Weaning a baby with reflux
For those of you who have been following me on Instagram for a while, you’ll know that Ada was diagnosed with reflux by a GP earlier on in her life. Unfortunately, after trying everything, we had to put her on meds, which made a real difference.
Luckily at around 5 months of age, we successfully weaned her off these and her reflux symptoms seemed to improve. I know this isn’t the case for many, many babies with reflux. So I wanted to share some information for any parents who are about to wean a reflux baby themselves.
Weaning a reflux baby
Because Ada’s symptoms had subsided somewhat when we started weaning at 6 months, we didn’t have much problem with her reflux getting worse. However, lots of people have asked if we were going to wean her early OR if there were any foods we should avoid when we start. I also had a few parents contact me and explain that cutting out some foods had really helped with their reflux symptoms.
As a result, I wanted to cover the evidence behind weaning a reflux baby in a bit more detail on my blog. Therefore, I enlisted the help of Charlotte Ockleton – Dietitian Lottie. Who, day to day in her work sees lots of babies with reflux who are about to start weaning.

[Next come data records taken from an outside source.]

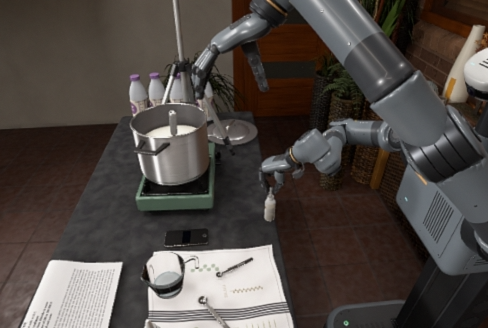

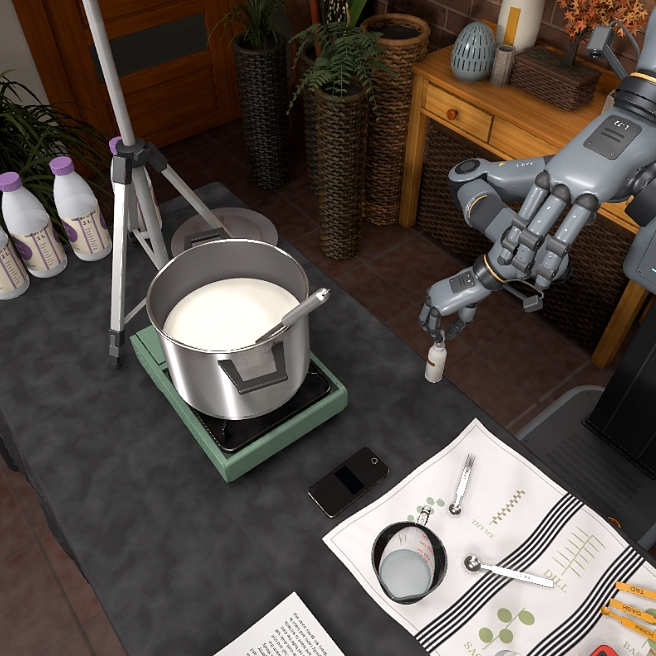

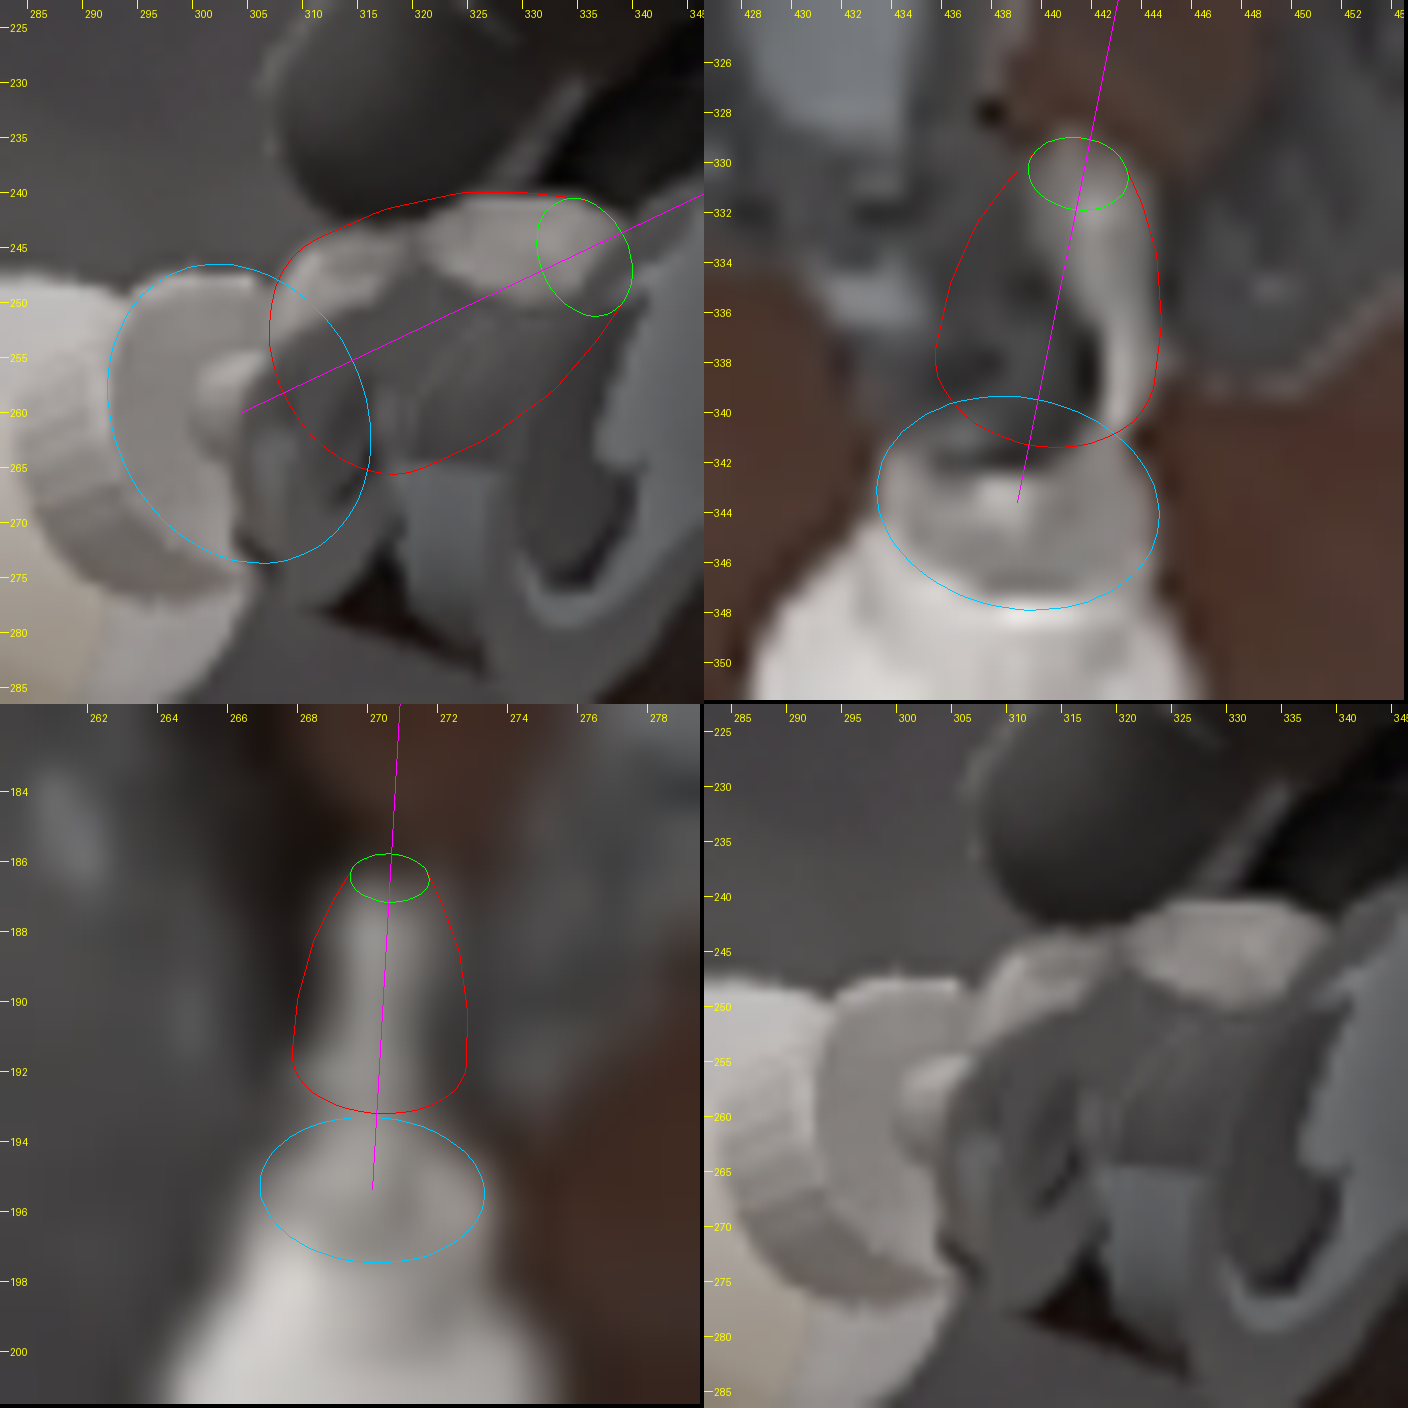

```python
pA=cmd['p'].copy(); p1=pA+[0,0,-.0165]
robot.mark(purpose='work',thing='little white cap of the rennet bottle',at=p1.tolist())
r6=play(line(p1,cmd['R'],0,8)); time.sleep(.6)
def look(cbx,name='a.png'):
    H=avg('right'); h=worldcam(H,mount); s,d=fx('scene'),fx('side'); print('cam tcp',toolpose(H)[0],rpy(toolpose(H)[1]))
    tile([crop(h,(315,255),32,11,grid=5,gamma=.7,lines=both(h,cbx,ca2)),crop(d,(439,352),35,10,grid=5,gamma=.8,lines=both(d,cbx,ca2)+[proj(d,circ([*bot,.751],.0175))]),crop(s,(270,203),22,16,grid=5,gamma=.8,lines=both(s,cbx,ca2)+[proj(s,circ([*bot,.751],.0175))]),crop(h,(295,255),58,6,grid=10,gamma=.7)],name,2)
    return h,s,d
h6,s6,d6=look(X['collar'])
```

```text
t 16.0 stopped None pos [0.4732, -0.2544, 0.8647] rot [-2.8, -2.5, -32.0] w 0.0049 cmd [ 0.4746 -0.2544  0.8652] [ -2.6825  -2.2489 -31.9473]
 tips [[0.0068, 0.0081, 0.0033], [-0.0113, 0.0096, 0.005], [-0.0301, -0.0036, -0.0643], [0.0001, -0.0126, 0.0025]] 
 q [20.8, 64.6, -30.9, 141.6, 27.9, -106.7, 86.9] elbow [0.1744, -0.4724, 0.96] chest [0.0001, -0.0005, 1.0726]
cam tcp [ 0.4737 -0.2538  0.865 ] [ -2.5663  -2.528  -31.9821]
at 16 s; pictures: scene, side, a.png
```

Guidelines on weaning with reflux
Current guidance recommends starting complimentary feeding from 6 months of age. No earlier than 4 months of age (17 weeks). If starting before 6 months it is important to ensure your baby is developmentally ready. This is crucial for their safety, their overall development and also their nutritional needs. Starting solids too early can lead to nutritional deficiencies. It has also been associated with higher rates of infections.
This is of particular relevance to those with babies suffering from reflux. Currently, there is no robust evidence to support early (before 6 months) weaning to help alleviate symptoms of reflux in babies. Often, babies suffering from reflux are prescribed a thickener which helps their milk stay down. The theory that starting solids could help alleviate reflux is based on the texture of food typically being thicker than milk (particularly breast milk).
Whilst this is accurate, the reality is that the first few weeks of introducing solids is mainly about your baby exploring food (smells, tastes, textures). As opposed to eating large quantities of it. They are therefore still getting the majority of their nutrition from milk. It may also be that if your baby is having their milk thickened, the consistency is similar to your baby’s first purée consistencies anyway.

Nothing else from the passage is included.